Translated from the French by Matthew Cunningham

Footnotes

1. Source: insd (National Institute of Statistics and Demography), 2006.

2. This notion is well-known in other Fulani villages we visited in Yatenga (Todiam, Banh, Dingri).

3. On the use of spaces in conciliation practices, see Reference Saint-Lary and HolderSaint-Lary (2009).

4. The Cercle d’Étude, de Recherche et de Formation Islamique (cerfi/The Circle of Islamic Study, Research and Education), founded in 1989. In Burkina Faso it is a very well-known organisation whose members are usually activists, educated in secular universities, who have built their knowledge of Islam in the field. The association assembles various groups but refuses to promote this, in the name of an ideal of unity (umma).

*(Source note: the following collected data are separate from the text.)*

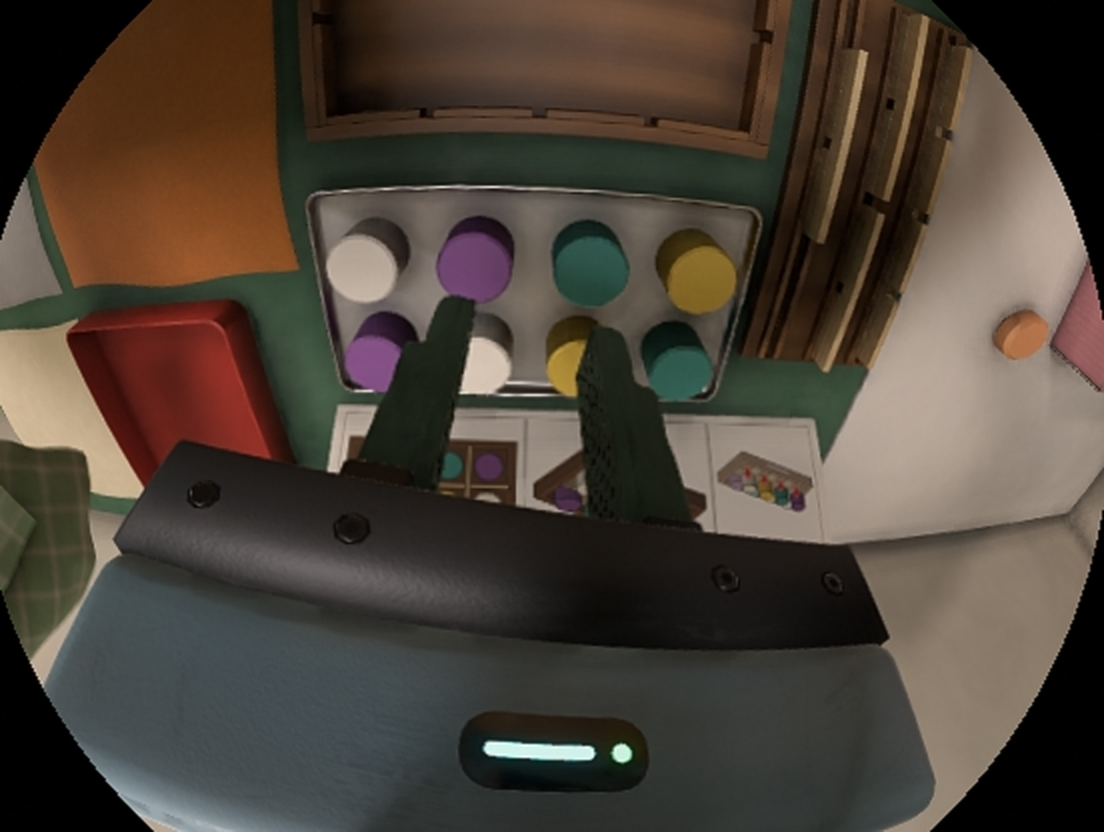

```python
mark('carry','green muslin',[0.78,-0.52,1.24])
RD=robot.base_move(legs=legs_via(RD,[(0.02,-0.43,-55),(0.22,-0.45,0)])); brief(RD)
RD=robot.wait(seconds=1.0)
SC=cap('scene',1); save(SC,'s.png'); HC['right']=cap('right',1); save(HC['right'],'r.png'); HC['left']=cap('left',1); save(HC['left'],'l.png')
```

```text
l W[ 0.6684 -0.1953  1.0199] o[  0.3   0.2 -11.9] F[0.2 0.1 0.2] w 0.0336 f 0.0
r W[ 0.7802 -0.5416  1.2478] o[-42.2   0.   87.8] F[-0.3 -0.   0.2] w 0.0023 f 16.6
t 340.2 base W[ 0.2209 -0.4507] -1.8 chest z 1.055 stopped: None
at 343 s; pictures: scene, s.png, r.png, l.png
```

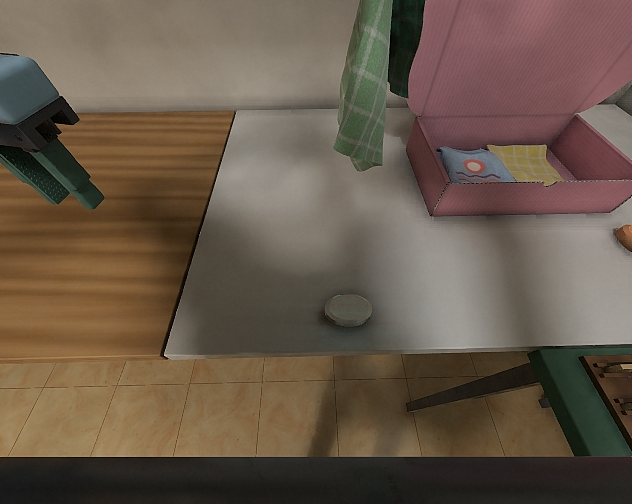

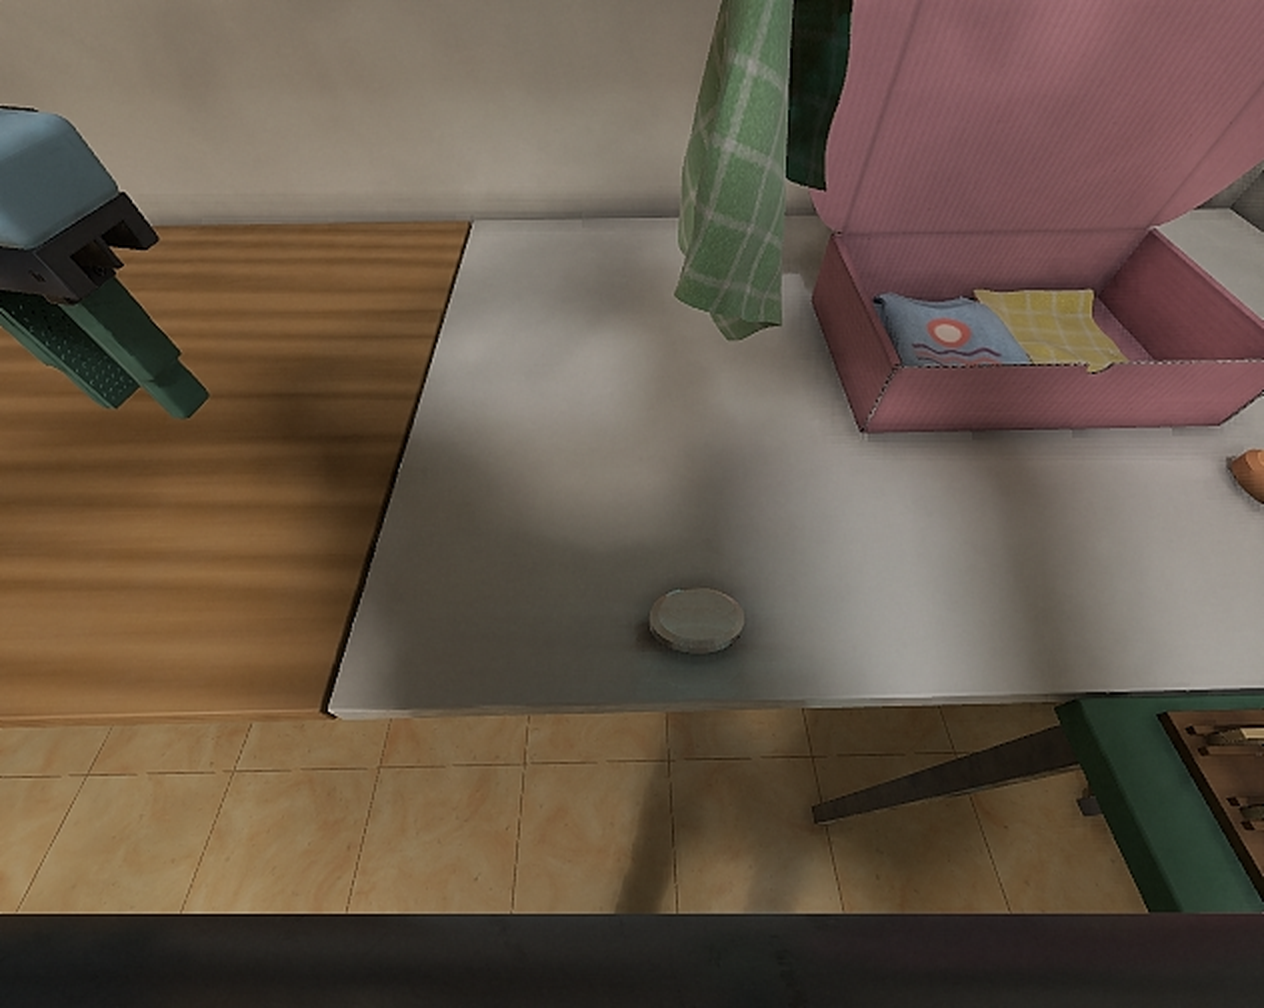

5. Association des Élèves et Étudiants Musulmans du Burkina Faso (aeemb/The Association of Muslim Students of Burkina Faso). Founded in 1987, this association operates side-by-side with the cerfi. It is usually in the aeemb that Islamic activist careers begin, and then these continue in the cerfi after students enter the workforce.

7. In Burkina Faso, many societies apply a virilocal matrimonial system in which the spouses join the husband's household or ‘courtyard’. When they visit their family, it is customary to say that they are returning to ‘their father's courtyard’.